Le concept de responsabilité se formule dans la réponse à une quête, une exigence. Le devoir-être fonde l’être. La responsabilité définit l’identité. C’est la finalité qui nous désigne responsables. “Nous sommes tous coupables de tout, devant tous, et moi plus que n’importe qui” écrivait Dostoïevski dans Les frères Karamazov. Qui est responsable ? Moi, dont l’anonymat justifierait l’irresponsabilité ? Si je limite ma responsabilité, je cesse d’être moi. “Mon identité va de pair avec ma responsabilité”, disait Lévinas.
Le pauvre peut-il espérer grand chose, sinon s’ériger en victime pour améliorer sa situation ? Il est acteur potentiel. Disons-le lui ! Il convient de permettre aux individus atteints par des situations sociales très difficiles, de devenir ou redevenir des sujets. Aucun ne se réduit à la somme de ses difficultés sociales ou des injustices subies.
Se reconstruire humainement implique l’expérience de la participation à l’espace social, à la vie de la cité. Ça passe par deux dimensions : la parole et l’action. Une vie sans parole et sans action est morte au monde. C’est l’expérience des gens en détresse sociale. Une personne que l’on n’écoute pas, qui ne dispose d’aucun lieu pour s’exprimer, assistée mais empêchée d’advenir sujet, perd une dimension de son humanité. La parole lie à autrui. Il y a nécessité d’action. Agir c’est affirmer sa place. Mais en même temps l’action a besoin de la parole pour que les hommes montrent qui ils sont. À partir de là il convient de différencier l’usager du citoyen, l’usager attaché au fonctionnement ne cherche que la satisfaction à court terme, le citoyen se préoccupant de l’avenir, et donc de la portée des décisions. Or nous vivons dans une société qui donne la priorité à l’immédiateté, à l’instantané, voire à l’éphémère. L’ère de l’informatique nous plonge dans cette culture de l’immédiateté. D’où ce nouveau rapport au temps, qui s’avère peu favorable à la construction de soi. Un des critères d’exclusion dans une société obsédée par la vitesse devient la relation au temps. Les exclus sont les exclus du temps.
La cause des misérables apparaît à beaucoup désespérée. Ils sont comme surpris de ne pas vivre la même chose que leurs parents. Nous ne viendrons pas à bout de leur misère tant que nous ne tiendrons pas durablement nos engagements. Pouvons-nous exiger des plus démunis le respect de la loi et continuer à bafouer celle-ci lorsqu’elle affirme que : “la lutte contre les exclusions est un impératif national et... une priorité de l’ensemble des politiques publiques” (Loi d’orientation contre les exclusions, de juillet 1998).

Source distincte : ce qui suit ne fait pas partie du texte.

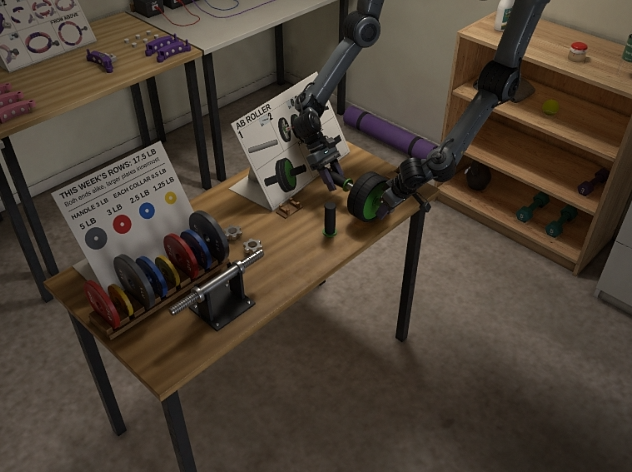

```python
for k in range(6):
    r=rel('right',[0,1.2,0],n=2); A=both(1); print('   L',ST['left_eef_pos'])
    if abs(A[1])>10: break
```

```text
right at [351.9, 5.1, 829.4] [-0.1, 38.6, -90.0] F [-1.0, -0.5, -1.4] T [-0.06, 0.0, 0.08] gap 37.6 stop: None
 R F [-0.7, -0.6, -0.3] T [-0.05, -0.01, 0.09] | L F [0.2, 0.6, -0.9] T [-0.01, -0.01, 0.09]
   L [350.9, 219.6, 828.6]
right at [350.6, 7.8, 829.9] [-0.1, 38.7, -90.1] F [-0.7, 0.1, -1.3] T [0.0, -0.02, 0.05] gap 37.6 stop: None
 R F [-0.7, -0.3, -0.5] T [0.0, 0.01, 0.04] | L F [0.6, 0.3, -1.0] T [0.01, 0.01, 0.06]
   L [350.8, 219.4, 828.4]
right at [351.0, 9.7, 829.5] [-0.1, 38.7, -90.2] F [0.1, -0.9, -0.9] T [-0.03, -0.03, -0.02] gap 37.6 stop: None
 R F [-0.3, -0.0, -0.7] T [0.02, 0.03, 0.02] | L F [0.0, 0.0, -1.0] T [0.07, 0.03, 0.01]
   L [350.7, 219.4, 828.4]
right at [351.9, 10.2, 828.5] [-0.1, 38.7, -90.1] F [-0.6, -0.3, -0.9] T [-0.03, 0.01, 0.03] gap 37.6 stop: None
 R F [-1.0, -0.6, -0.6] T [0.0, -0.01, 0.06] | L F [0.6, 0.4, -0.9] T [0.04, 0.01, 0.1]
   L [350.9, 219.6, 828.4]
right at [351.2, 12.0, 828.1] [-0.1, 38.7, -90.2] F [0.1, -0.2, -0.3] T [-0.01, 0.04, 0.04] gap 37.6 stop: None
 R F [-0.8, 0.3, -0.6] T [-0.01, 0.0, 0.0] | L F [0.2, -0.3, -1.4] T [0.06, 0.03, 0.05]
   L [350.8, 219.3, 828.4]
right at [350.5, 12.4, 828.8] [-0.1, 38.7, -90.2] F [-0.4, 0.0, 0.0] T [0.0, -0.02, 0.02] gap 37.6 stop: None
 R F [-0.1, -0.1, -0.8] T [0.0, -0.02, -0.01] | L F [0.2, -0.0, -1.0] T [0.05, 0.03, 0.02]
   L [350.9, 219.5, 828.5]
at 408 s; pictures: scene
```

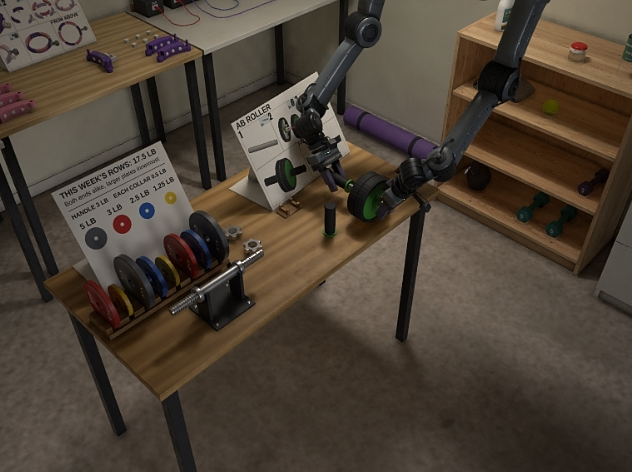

Nous les sécurisés, nous nous endormons dans la quiétude, coupés de ceux qui sont nos frères. Pas des déchets, des laissés pour compte, mais des victimes, calfeutrées sous les porches, égarées dans leurs bidonvilles. Leur réalité nous ne voudrions pas la connaître et plus nous nous enfermons dans nos forteresses, moins nous serons capables de savoir ce qu’il en est réellement. Nous avons, à Narbonne, entendu d’autres accents.
Il nous faudra parler avec respect des pauvres en désarroi qui entendent la France installée leur dire que la place leur est comptée et qu’au soleil de l’opulence il n’y aura de strapontins que pour ceux qui, individuellement, sauront entreprendre des efforts herculéens.
C’est l’épaisseur d’humanité qui nous habite, pas celle des loups. L’être de l’homme est en ses relations. Ce n’est pas l’homme isolé, le sujet solitaire exclu. Entre tous nous nous lions par nos dons réciproques.